Wie die Landessparkasse zu Oldenburg (LzO) nachhaltige Strukturen schafft

Die Umsetzung von Nachhaltigkeitsanforderungen – insbesondere der CSRD – ist für viele Banken und Sparkassen längst zu einem strategischen Zukunftsthema geworden. Regulatorische Compliance bleibt dabei ein wichtiger Ausgangspunkt.

Ein Händedruck mit Symbolen und Zahlen

Dabei geht wirkungsvolle Nachhaltigkeit weit über die Erfüllung formaler Vorgaben hinaus: Sie schafft Transparenz gegenüber Kundinnen und Kunden, stärkt Vertrauen und differenziert Institute in einem zunehmend werteorientierten Marktumfeld.

Im Interview mit Johann Averdiek, Manager bei zeb, gibt Andreas Renken, Pressesprecher und Nachhaltigkeitsmanager der LzO, Einblicke in die Nachhaltigkeitsarbeit des Instituts in Zeiten der Deregulierung. zeb durfte die Sparkasse dabei umfassend begleiten.

Interview mit Andreas Renken (LzO) und Johann Averdiek (zeb)

Damit ein wirklicher Mehrwert entsteht, braucht es einen strukturierten, gut abgestimmten Prozess. zeb unterstützt dabei in den drei entscheidenden Phasen: modular, skalierbar und passgenau für individuelle Bedürfnisse. 

1. Strukturen schaffen

 

Am Anfang steht der Aufbau eines belastbaren organisatorischen Fundaments. Dazu gehört die Etablierung von Governance-Strukturen, klaren Verantwortlichkeiten und prozessualen Rahmenbedingungen, um relevante Nachhaltigkeits-Datenpunkte systematisch erheben und auswerten zu können. zeb unterstützt beim Aufbau dieser Strukturen – von der Orientierung im regulatorischen Umfeld bis zur operativen Ableitung tragfähiger Prozesse, die Nachhaltigkeit im Institut dauerhaft verankern.

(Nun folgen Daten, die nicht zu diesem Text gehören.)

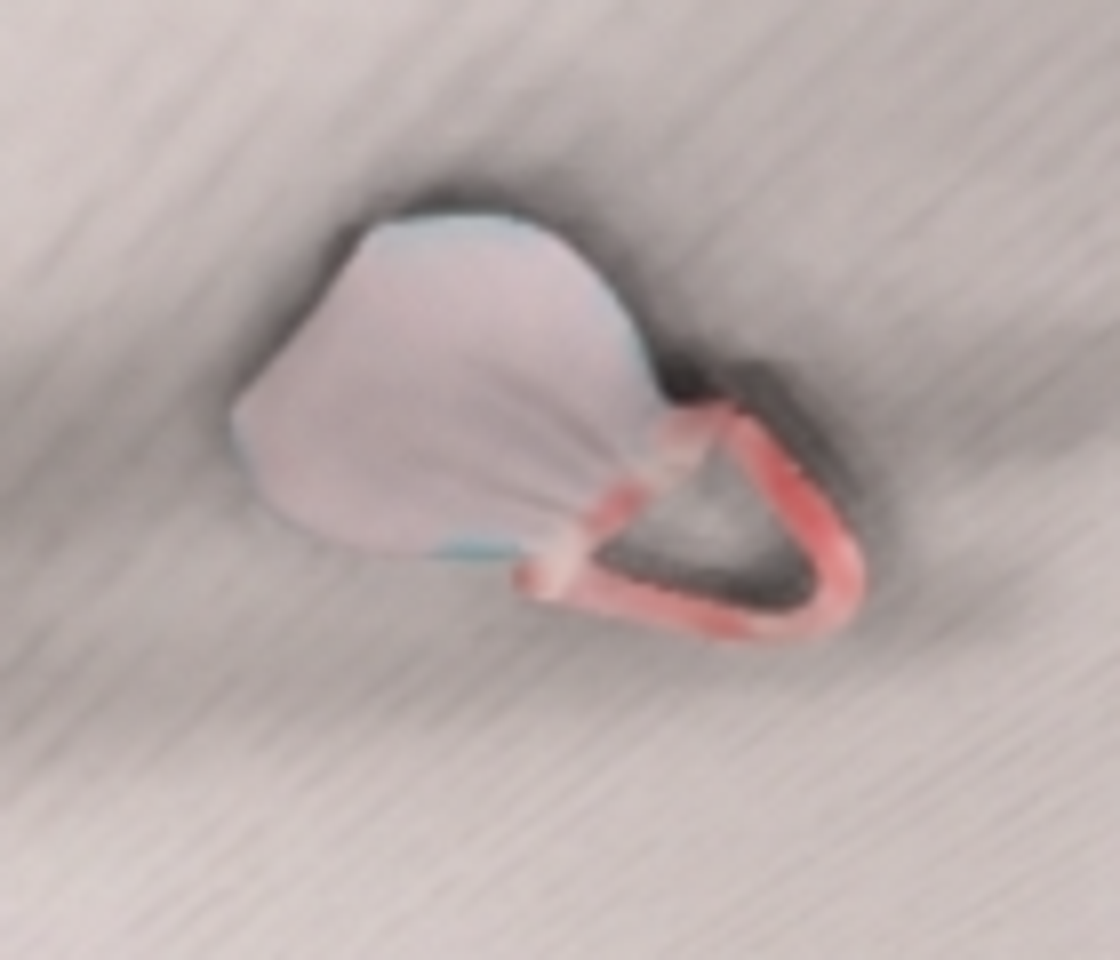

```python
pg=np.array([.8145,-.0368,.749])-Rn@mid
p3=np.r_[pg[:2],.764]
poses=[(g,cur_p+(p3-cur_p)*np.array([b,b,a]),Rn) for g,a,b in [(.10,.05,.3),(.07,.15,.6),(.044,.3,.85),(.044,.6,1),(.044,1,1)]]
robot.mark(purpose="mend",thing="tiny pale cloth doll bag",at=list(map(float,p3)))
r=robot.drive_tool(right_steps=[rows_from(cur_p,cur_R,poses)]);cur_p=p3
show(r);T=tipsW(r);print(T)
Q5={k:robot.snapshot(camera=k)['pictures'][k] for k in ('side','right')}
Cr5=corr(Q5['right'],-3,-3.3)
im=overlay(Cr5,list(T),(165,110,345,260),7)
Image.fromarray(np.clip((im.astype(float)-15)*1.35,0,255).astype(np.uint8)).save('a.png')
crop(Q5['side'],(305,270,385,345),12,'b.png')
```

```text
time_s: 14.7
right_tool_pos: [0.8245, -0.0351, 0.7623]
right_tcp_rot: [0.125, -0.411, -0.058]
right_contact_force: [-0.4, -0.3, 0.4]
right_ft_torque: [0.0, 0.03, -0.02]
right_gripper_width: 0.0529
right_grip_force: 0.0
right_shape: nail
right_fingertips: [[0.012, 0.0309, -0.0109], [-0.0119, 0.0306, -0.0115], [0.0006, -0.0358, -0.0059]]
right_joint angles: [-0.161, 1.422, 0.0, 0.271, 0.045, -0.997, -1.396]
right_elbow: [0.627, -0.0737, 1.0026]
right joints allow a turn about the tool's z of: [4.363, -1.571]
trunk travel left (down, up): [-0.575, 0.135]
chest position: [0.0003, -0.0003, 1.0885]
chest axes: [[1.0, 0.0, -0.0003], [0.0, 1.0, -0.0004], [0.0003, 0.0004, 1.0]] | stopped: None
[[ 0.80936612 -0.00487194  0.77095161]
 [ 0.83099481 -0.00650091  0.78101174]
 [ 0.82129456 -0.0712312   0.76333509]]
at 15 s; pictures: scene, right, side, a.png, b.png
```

2. Wesentlichkeitsanalyse 
erstellen

Die inhaltliche Fundierung erfolgt über eine sorgfältig erarbeitete Wesentlichkeitsanalyse. Sie identifiziert, welche Nachhaltigkeitsthemen tatsächlich relevant sind – für das Institut selbst wie auch für seine Stakeholder. Dabei stellen Stakeholderworkshops nicht nur die Erfüllung regulatorischer Pflichten sicher, sondern ermöglichen ein tiefergehendes Verständnis, was den Kunden, Mitarbeitenden und Trägern wirklich wichtig ist. In der Wesentlichkeitsanalyse werden Argumentationen nachvollziehbar belegt und durch Daten, Kennzahlen oder konkrete Transformationspläne untermauert. zeb bringt hierfür methodische Expertise ein, sorgt für die richtige Balance zwischen regulatorischer Exaktheit und strategischem Nutzen und schafft so die Grundlage für eine konsistente, CSRD-konforme Berichterstattung.

3. Bericht gestalten

 

Im Ergebnis der Wesentlichkeitsanalyse sind Datenpunkte zu erheben und zusammenzutragen – der zuvor definierte Prozess ermöglicht hierbei einen effizienten und reibungslosen Ablauf und sorgt dafür, dass alle relevanten Informationen strukturiert in die Berichterstattung einfließen. Im Ergebnis entsteht ein Bericht, der nicht nur regulatorische Anforderungen erfüllt, sondern echte Transparenz schafft und das Nachhaltigkeitsprofil eines Instituts wirkungsvoll nach außen trägt.

Bei der LzO hat zeb bei den beiden ersten Phasen dieses Dreiklangs umfassend mitgewirkt. Gemeinsam wurden die strukturellen Grundlagen geschaffen und die zentralen Inhalte entwickelt – und damit die Weichen gestellt, die Berichtsgestaltung heute und in Zukunft mit eigenen Ressourcen erfolgreich umzusetzen.

„Früh wurde erkannt: Mit endlosen Fragelisten von Büro zu Büro entsteht nur unnötiger Aufwand und Frust – bei Mitarbeitenden und Nachhaltigkeitsbeauftragten. 
Ein klar strukturierter Prozess, der festlegt, wer wann welche Frage beantwortet, ist die Grundlage für ein effizientes und transparentes Reporting."